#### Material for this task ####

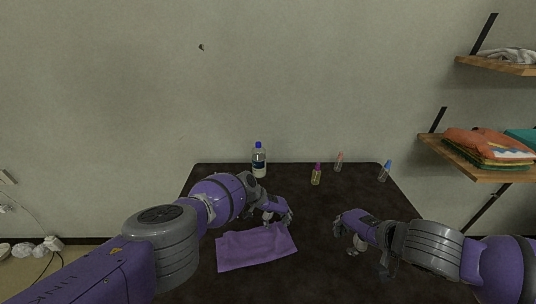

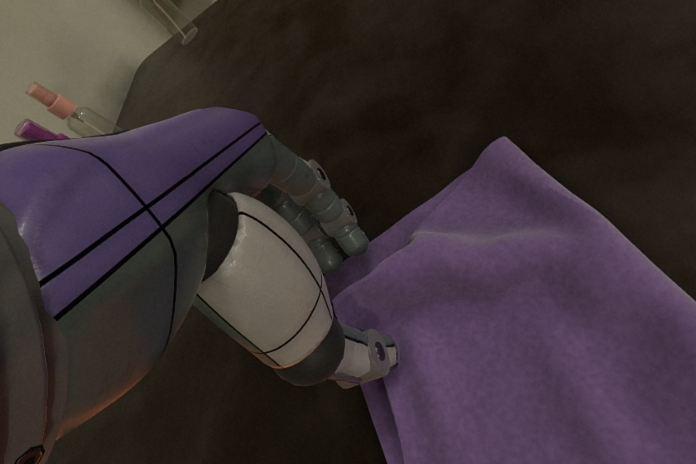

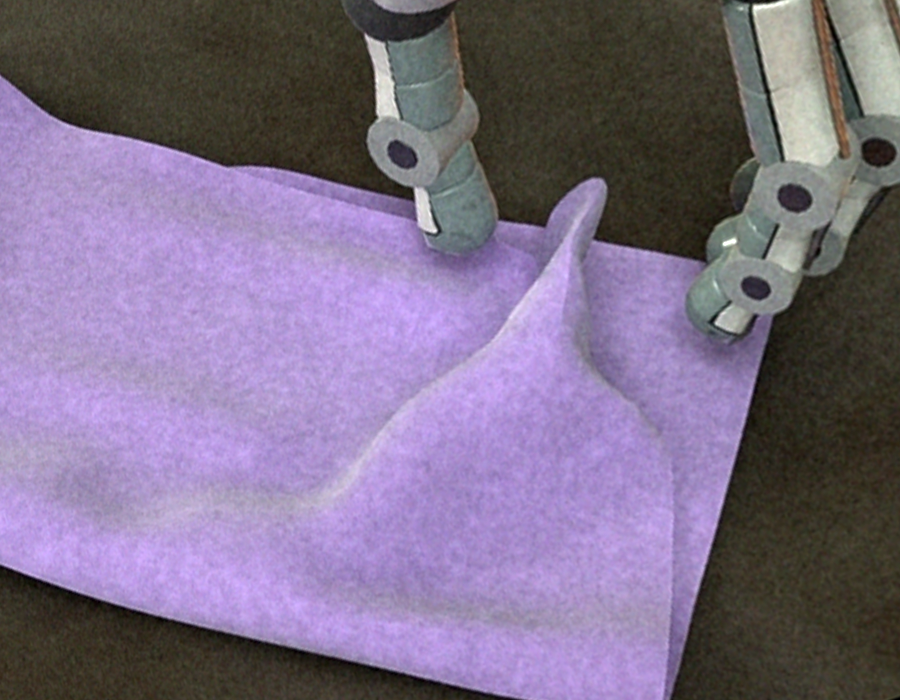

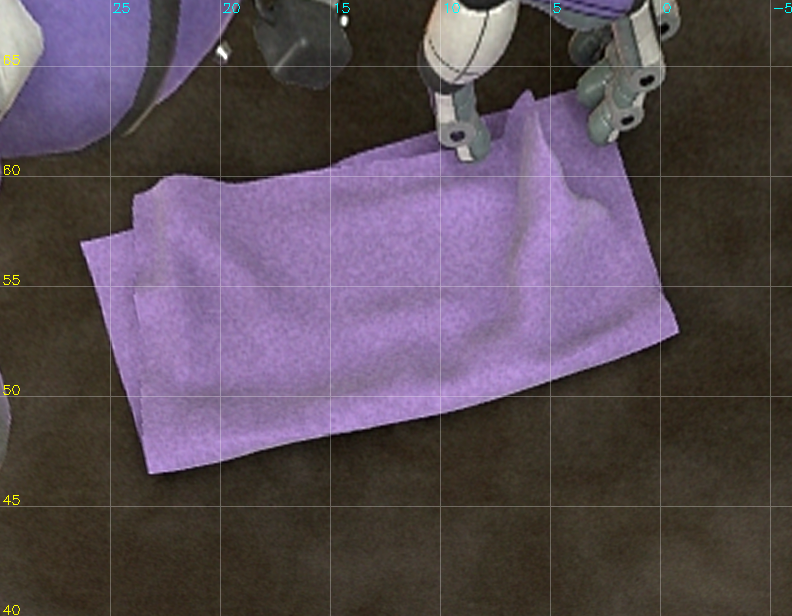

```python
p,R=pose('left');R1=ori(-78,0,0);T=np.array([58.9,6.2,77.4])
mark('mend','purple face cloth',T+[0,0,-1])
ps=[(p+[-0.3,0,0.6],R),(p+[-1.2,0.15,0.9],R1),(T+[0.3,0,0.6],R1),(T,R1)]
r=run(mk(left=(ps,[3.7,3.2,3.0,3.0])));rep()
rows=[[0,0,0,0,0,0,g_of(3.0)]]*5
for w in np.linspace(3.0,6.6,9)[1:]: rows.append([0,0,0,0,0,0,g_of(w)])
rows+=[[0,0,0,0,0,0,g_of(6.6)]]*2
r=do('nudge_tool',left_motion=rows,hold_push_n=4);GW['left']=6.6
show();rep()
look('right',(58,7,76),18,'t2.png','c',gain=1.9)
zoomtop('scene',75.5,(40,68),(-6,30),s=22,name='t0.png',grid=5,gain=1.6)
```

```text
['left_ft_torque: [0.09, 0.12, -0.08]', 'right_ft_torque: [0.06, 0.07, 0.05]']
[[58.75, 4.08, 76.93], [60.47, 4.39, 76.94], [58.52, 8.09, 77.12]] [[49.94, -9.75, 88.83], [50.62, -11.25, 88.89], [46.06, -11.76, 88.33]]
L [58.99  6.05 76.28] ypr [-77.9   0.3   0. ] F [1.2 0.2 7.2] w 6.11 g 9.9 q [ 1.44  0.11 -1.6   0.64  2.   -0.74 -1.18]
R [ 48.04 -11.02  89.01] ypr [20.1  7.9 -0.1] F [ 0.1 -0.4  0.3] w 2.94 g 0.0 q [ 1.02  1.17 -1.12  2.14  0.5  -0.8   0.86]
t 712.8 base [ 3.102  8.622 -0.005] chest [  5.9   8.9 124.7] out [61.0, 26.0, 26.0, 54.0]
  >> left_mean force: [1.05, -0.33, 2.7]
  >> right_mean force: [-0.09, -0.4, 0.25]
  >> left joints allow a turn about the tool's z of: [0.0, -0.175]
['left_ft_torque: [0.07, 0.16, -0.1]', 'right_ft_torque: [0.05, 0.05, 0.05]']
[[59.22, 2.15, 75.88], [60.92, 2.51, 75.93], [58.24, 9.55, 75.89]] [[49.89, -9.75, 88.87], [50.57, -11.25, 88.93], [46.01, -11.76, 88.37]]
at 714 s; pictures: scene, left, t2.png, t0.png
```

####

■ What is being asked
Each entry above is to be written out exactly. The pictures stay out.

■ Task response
```python
p,R=pose('left');R1=ori(-78,0,0);T=np.array([58.9,6.2,77.4])
mark('mend','purple face cloth',T+[0,0,-1])
ps=[(p+[-0.3,0,0.6],R),(p+[-1.2,0.15,0.9],R1),(T+[0.3,0,0.6],R1),(T,R1)]
r=run(mk(left=(ps,[3.7,3.2,3.0,3.0])));rep()
rows=[[0,0,0,0,0,0,g_of(3.0)]]*5
for w in np.linspace(3.0,6.6,9)[1:]: rows.append([0,0,0,0,0,0,g_of(w)])
rows+=[[0,0,0,0,0,0,g_of(6.6)]]*2
r=do('nudge_tool',left_motion=rows,hold_push_n=4);GW['left']=6.6
show();rep()
look('right',(58,7,76),18,'t2.png','c',gain=1.9)
zoomtop('scene',75.5,(40,68),(-6,30),s=22,name='t0.png',grid=5,gain=1.6)
```

```text
['left_ft_torque: [0.09, 0.12, -0.08]', 'right_ft_torque: [0.06, 0.07, 0.05]']
[[58.75, 4.08, 76.93], [60.47, 4.39, 76.94], [58.52, 8.09, 77.12]] [[49.94, -9.75, 88.83], [50.62, -11.25, 88.89], [46.06, -11.76, 88.33]]
L [58.99  6.05 76.28] ypr [-77.9   0.3   0. ] F [1.2 0.2 7.2] w 6.11 g 9.9 q [ 1.44  0.11 -1.6   0.64  2.   -0.74 -1.18]
R [ 48.04 -11.02  89.01] ypr [20.1  7.9 -0.1] F [ 0.1 -0.4  0.3] w 2.94 g 0.0 q [ 1.02  1.17 -1.12  2.14  0.5  -0.8   0.86]
t 712.8 base [ 3.102  8.622 -0.005] chest [  5.9   8.9 124.7] out [61.0, 26.0, 26.0, 54.0]
  >> left_mean force: [1.05, -0.33, 2.7]
  >> right_mean force: [-0.09, -0.4, 0.25]
  >> left joints allow a turn about the tool's z of: [0.0, -0.175]
['left_ft_torque: [0.07, 0.16, -0.1]', 'right_ft_torque: [0.05, 0.05, 0.05]']
[[59.22, 2.15, 75.88], [60.92, 2.51, 75.93], [58.24, 9.55, 75.89]] [[49.89, -9.75, 88.87], [50.57, -11.25, 88.93], [46.01, -11.76, 88.37]]
at 714 s; pictures: scene, left, t2.png, t0.png
```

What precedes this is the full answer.